First of all......
* As we upgrade and build new....
I think it is time to eliminate atmospherically vented appliances from the breathing zones of our homes
* I realize that the effects of wind and mechanical equipment can and often do overwhelm Stack Effect.
My current favorite online resources for visualizing "Stack Effect" are.....
*John Straube's Article
*John Klote's Article
*Bud Poll's Worksheet
I plan to post some Illustrations and see if you folks agree with my current thinking about the location of Neutral Pressure Planes
Does anyone else have suggestions for online links concerning "Stack Effect"?
Robert, if you live at 10,000-ft, do you think the effect on the NPP from opening an upstairs window will be the same as a home at sea-level?
I don't think the altitude would have much impact on the neutral pressure plane, which is almost entirely a function of the relative size of high and low openings, but it would reduce the stack effect pressure because there would be less air density differential at the same delta-T.
On the other hand, if you have much colder winter temperatures because of the altitude, then your stack effect pressure could be a lot higher.
Stack effect pressure differentials and the location of the NPP are two separate issues.
I was reacting to the formula and while it's easy to assume the NPP would be in the same place, density must matter, at lower density the height gives a differential total pressure, with less pressure the opening sizes will alter values from that via drag coefficients altering and the leakage rates of heat-transfer by less dense air having lower heat-retention, especially drier air.
Just seems it'd alter the NPP and your reply is too vague to answer this specific issue so after more. Adding that in most engineering there's a fudge factor based on empirical data to theory, these are buildings, so, my expectation is that altitude will matter.
I don't understand your question.
Really Robert? ... do you think the atmosphere is the same in physical characteristics at altitude as at sea-level?
This isn't theory, my experience says a building will NOT work at altitude as at sea-level, so are you implying otherwise?
My pisser is radiative heat-loss at night, please explain or give up.
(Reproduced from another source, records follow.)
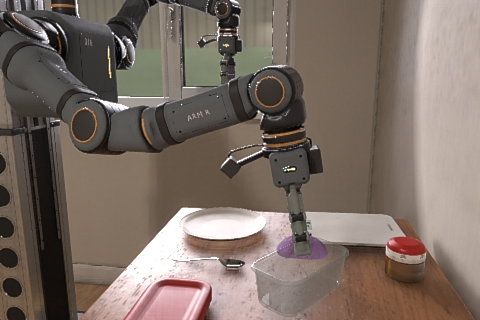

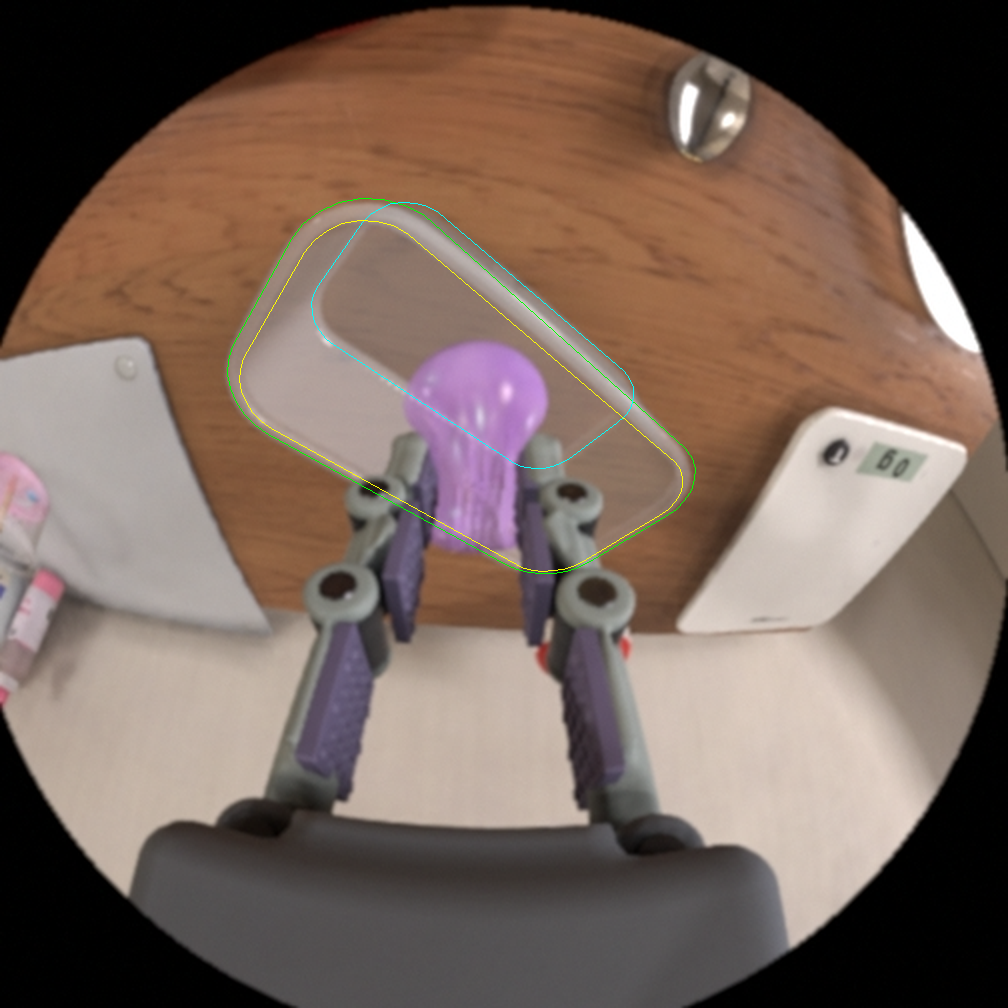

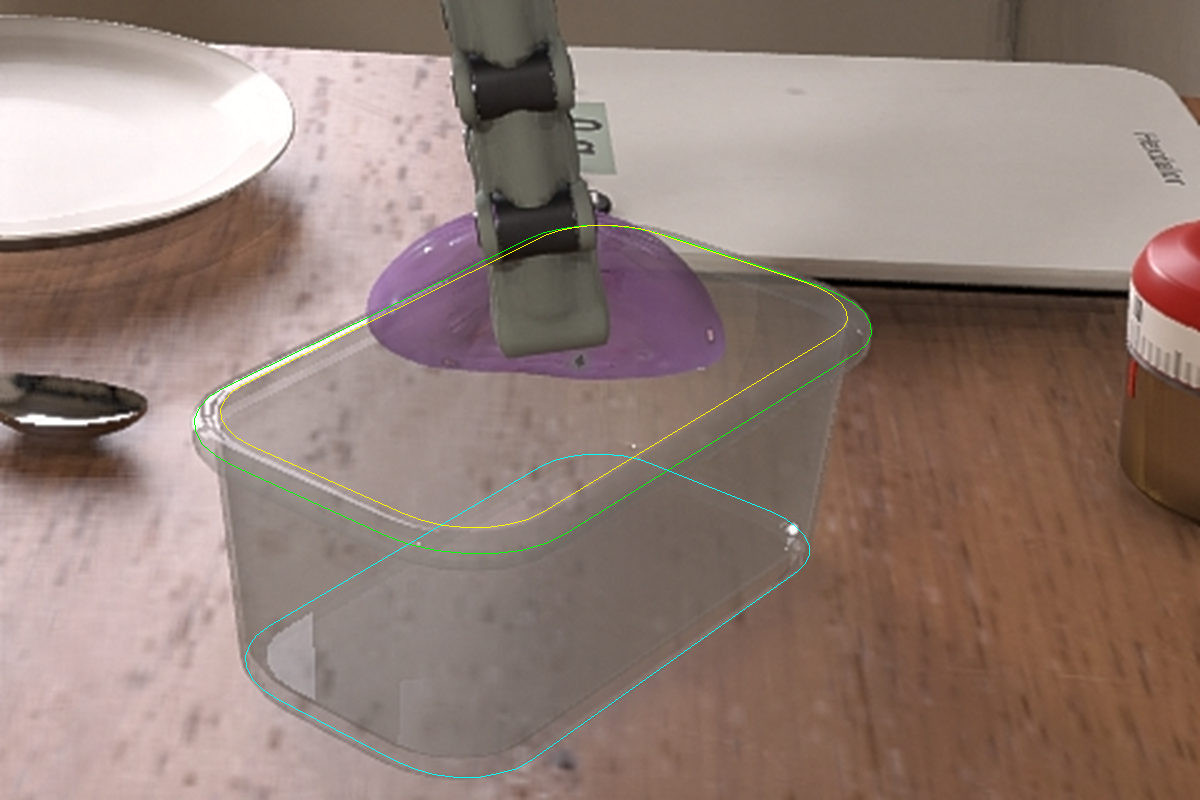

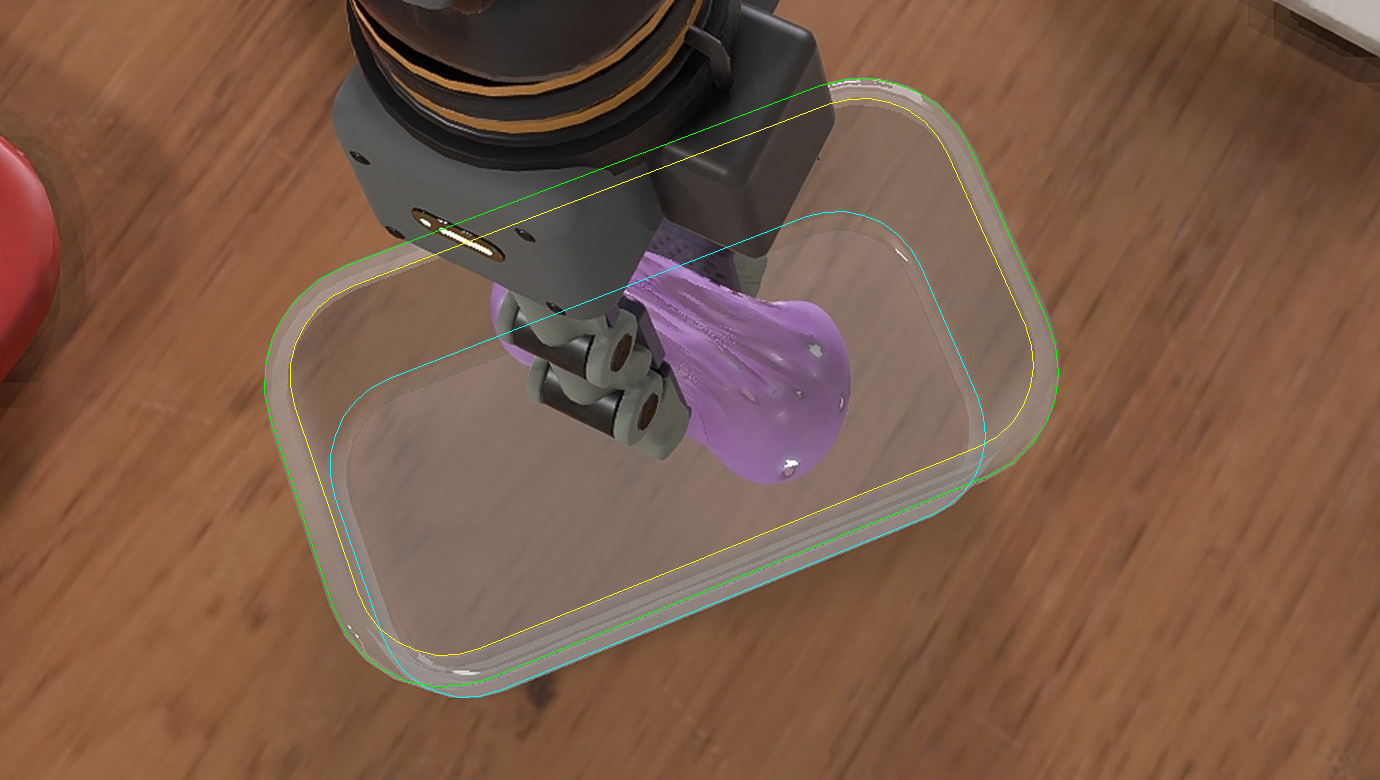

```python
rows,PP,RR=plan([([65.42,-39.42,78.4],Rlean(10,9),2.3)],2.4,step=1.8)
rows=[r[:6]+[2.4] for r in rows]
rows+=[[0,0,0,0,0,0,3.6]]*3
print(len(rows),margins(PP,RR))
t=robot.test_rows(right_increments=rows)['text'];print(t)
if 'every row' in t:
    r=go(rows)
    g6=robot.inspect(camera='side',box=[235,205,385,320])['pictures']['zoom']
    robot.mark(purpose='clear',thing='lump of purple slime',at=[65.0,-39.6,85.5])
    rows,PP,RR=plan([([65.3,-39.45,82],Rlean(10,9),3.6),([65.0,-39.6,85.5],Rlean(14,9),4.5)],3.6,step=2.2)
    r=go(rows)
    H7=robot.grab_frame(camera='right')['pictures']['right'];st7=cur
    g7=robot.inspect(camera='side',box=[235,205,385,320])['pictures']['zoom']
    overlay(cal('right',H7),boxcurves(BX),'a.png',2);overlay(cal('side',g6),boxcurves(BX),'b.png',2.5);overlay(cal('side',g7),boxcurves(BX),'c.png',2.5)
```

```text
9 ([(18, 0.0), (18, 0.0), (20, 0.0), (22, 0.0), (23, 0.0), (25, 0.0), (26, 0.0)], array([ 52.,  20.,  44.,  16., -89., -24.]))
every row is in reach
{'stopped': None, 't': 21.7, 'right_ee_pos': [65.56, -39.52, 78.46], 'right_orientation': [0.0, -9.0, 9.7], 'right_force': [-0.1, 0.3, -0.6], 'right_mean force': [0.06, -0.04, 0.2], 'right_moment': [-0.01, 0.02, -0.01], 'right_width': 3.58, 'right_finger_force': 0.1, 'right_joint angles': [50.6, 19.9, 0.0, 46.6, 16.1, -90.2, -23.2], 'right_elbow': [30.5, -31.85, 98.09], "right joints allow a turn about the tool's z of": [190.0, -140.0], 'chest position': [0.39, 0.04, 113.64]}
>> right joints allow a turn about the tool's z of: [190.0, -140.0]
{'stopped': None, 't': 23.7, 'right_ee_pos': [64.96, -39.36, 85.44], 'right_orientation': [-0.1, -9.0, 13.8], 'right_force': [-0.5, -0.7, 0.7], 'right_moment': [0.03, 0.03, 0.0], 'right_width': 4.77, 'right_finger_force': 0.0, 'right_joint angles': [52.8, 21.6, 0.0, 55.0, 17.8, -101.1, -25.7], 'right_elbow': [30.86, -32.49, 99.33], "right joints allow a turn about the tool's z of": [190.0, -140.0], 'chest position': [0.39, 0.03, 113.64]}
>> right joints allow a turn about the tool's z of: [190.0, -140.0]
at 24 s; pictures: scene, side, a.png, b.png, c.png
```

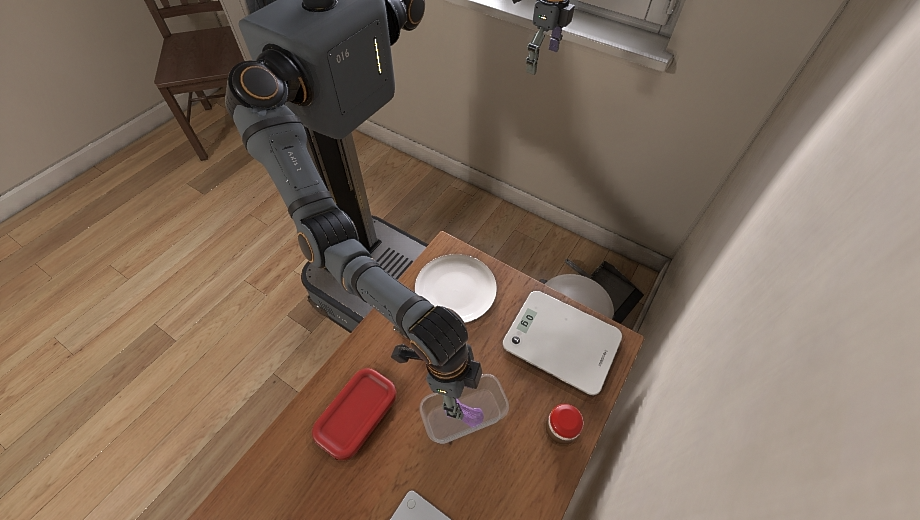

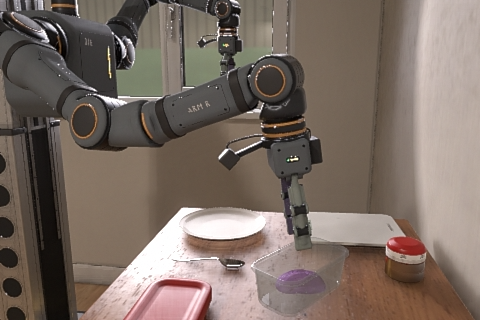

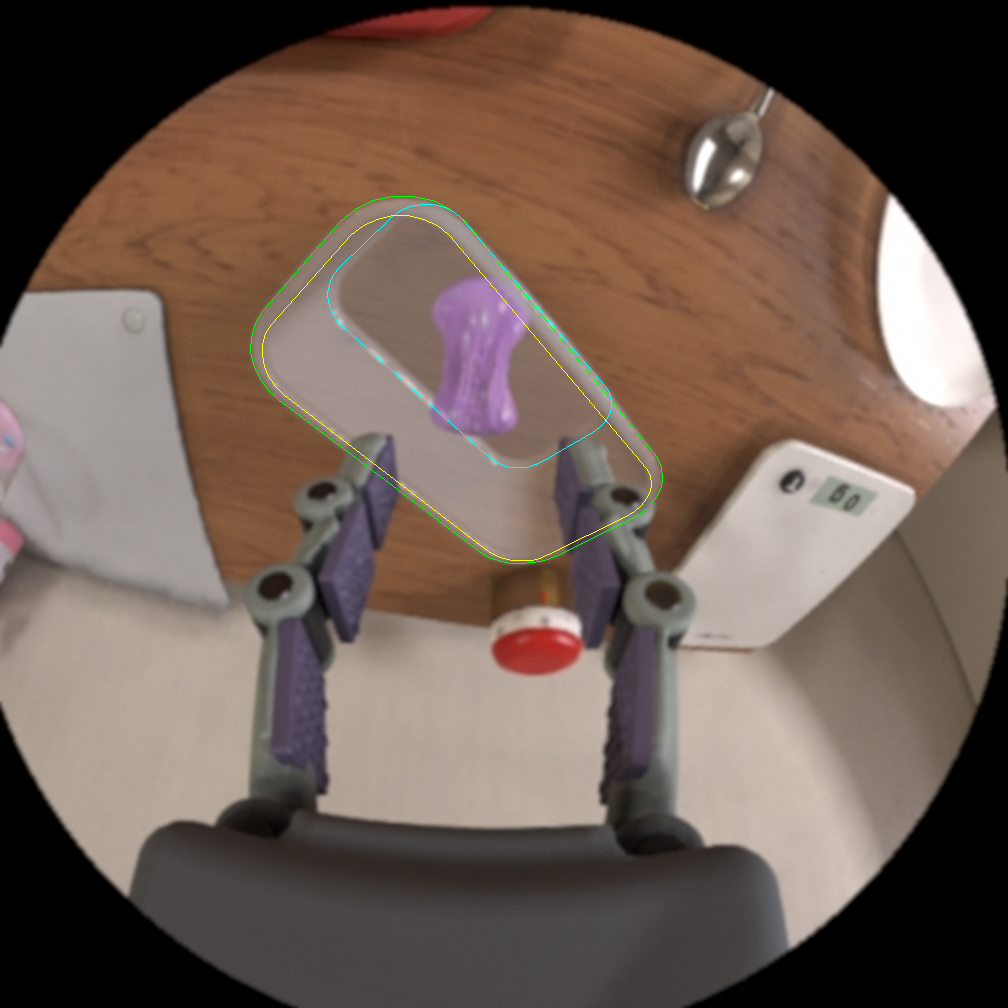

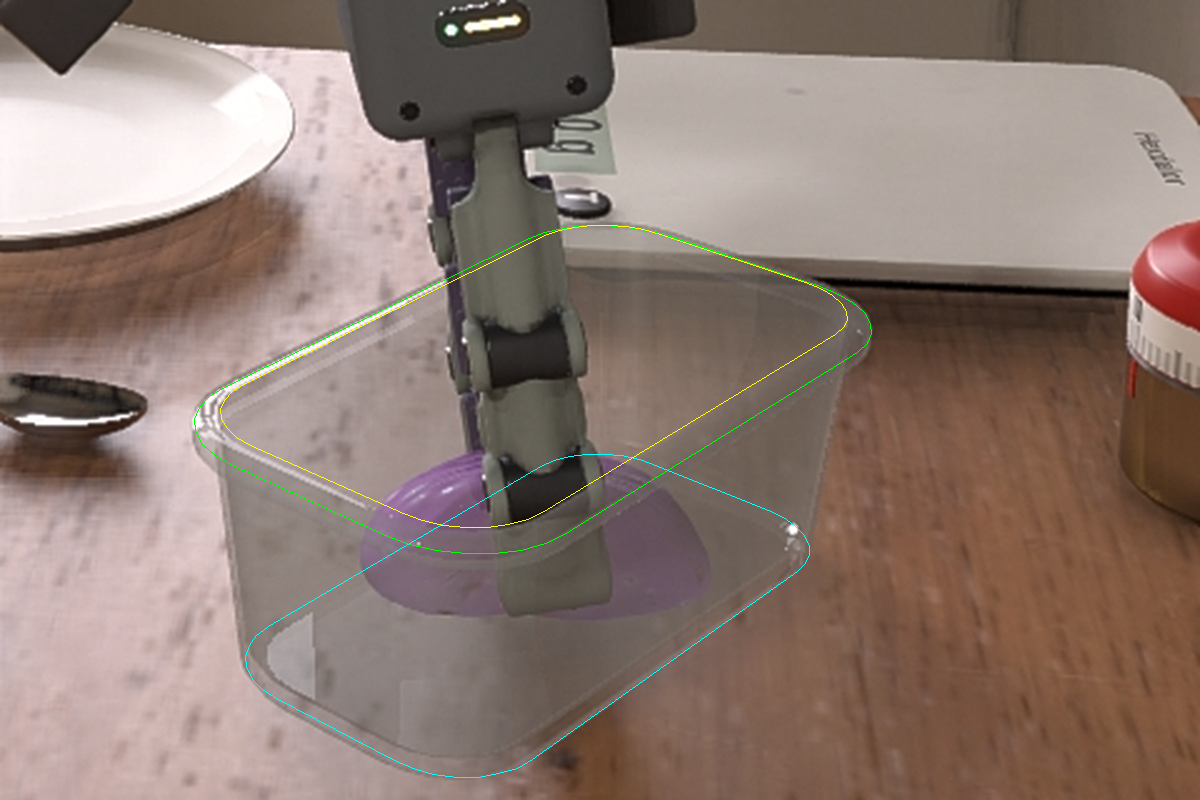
Yes really. I still don't understand what you're trying to get at. Not only did I never suggest such a silly thing as the atmosphere having the same characteristics at high elevations as at sea level, but I've been arguing that elevation and hence atmospheric pressure DOES have a significant impact on stack effect pressure (though not on the NPP).
And I don't have a clue what you mean by "a building will not work at altitude as at sea level". What part of a building's "work" are you referring to.
You're going to have to express yourself a lot more clearly if you want an intelligent answer.
never mind ... later if you don't get what I posted, have a nice day.
We are drifting a little so I'm going back to the top.
Thanks for coming back. Actually you did suggest something you haven't thought of, explaining all of that in plain English. You suggest I'm continuing to confuse people?
Let me partially quote you if I may:
"Archimedes' Principle .. Sir Isaac Newton and Herr Gottfried Wilhelm Leibniz and the calculus…That's where the calculus comes in. (For every epsilon, there exists a delta...)…infinitesimal point particle."
Tell me, how does that wording help to simplify the explanation of stack effect?
I'm not trying to criticize you, it is just that academics often like to speak and write in a different language. I find paper after paper related to this topic, it's not new, but they are written at an engineering level. Last I looked, calculus was not on the energy auditor prerequisite list.
Now, your statement: "The answer comes most simply from Archimedes' Principle, which says the buoyant force on a body in a fluid, which in this case is a less dense fluid, is equal to the weight of the fluid displaced. That's all there is to it really."
That's not actually stack effect, as it encompasses the entire volume of the house.
Now, if you reduce that volume to a defined column (weight in Pascals) of air inside and compare it to a similar column of air outside, whether those columns stops at the top of the house or extend to space, you have the net stack pressure. Gee, that sounds familiar.
Now, again, continue your explanation to include the Neutral Pressure Plane (NPP) and what actually causes it to shift when we open an upstairs window. What simple principle allows it to move around? Take it one step further and tell me how we can use our manometer to locate the NPP?
The 3 links at the top of this thread are the most "helpful" I have found (to date) ...for visualizing stack effect. (Straube, Klote & Poll)
I would sure welcome more suggestions for other online resources...Allison,anyone else..any other suggestions?
I realize that in the Klote Link....Barometric Pressure is not required as an input in order to estimate the location of the NPP
And in the Straube Link...Barometric Pressure is not required as an input in order to estimate the Total Pressure
The problem I see with the Straube & Klote links and illustrations ... they do not really offer any visual cues or provide a sense of scale to aid in visualizing "stack effect"
I think Bud's Link does offer some visual insight into the "stack effect"... and he recognizes that it is work in-progress.
I am attaching a diagram (in-progress) that represents an extremely tight house with only one window open....where I am attempting to show things in a different format
with the "Pascals" shown sort of like "contours" at 10 Pascal intervals (inside and outside)...
Hi John, I'm always jealous of your diagrams, as mine always look so basic. Work in progress is definitely correct.
The contour lines are interesting, I will think on how they might add to a diagram.